Let me be what I’m meant to be
It’s only been a little more than a year since Netflix released new episodes of the series The Punisher, yet somehow it feels much longer.
When we last left Frank Castle/The Punisher (Jon Bernthal) in the first season, he had gotten vengeance on those who had killed his family and had gotten a sort of free pass from the authorities on everything he’d done since he’d taken out some very bad people. The second season starts a year or two later with Frank traveling the country and ending up in Michigan where he finds a connection with Beth Quinn (Alexa Davalos) a bartender. But because The Punisher is, well, The Punisher things go bad one night and Frank winds up taking on a half-dozen or so trained killers out to kidnap a girl named Amy Bendix (Giorgia Whigham). Beth takes a bullet in the melee and Frank and Amy go on the run since Frank isn’t about to leave her vulnerable and alone and that’s pretty much the first episode.
There’s been quite a few attempts at “cracking” the character of the Punisher outside of the comics the last few decades, none of which we even able to get at the core of the character nor were too successful. It’s ironic, then, that the one place that was finally able to deliver a Punisher I’d recognize from the comics was Netflix rather than the big screen. Always before Netflix he was too broadly drawn or the story was too far removed from what made him work in the comics, but other than updating a few things here and there the Punisher on Netflix is pretty much the Punisher from the comics.
With one exception.
Usually, the comic version of the Punisher is like the Energize Bunny, he keeps going and going. He never quits and there’s always one more bad guy out there he needs to confront in the next issue. What was so interesting with the Netflix Punisher was that at the end of the first season his job is complete, the people who killed his family are dead so his job was finished. This Punisher had a focused set of goals, and when they were done his job was done.

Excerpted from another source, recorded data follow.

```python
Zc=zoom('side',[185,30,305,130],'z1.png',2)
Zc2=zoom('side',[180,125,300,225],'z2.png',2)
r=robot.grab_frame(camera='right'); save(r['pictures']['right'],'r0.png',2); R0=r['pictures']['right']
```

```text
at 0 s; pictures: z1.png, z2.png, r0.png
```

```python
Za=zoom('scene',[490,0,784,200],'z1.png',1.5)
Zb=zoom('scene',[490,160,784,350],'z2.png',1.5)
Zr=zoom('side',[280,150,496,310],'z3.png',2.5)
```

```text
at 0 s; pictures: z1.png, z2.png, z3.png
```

So what was next? Well, ex-Marine/ex-Punisher Frank like a lot of vets wasn’t sure. After all he’s been through what’s he supposed to do? Get a job at the grocery? Go work at a factory? Instead, Frank chose to travel the US, but rather than on the back of a Harley like so many people do he chose to see the country via a van. While you can stay ahead of your problems for a while when you roam like that, your problems are always there as Frank discovers.
Here, it’s not so much there are still people out to get him since most of them are either dead or under the impression that he’s dead, Frank’s problem is that he can’t keep out of a fight no matter what the consequences. And the consequence here are that Frank loses the one chance he has at happiness since the death of his family to be with Beth.
Which is what I’d kind’a expect in a series called The Punisher. We don’t tune in to see Frank Castle happy and content. We tune in to see him brooding, and going after the bad people.
Side note — I was very happy to see Bernthal reunited with Davalos here. They played star-crossed lovers too in the mostly unseen TNT Mob City series of a few years back. That show by Frank Darabont had Bernthal as 1950s LA police detective Joe Teague with Davalos playing Teague’s vampy girlfriend Jasmine Fontaine.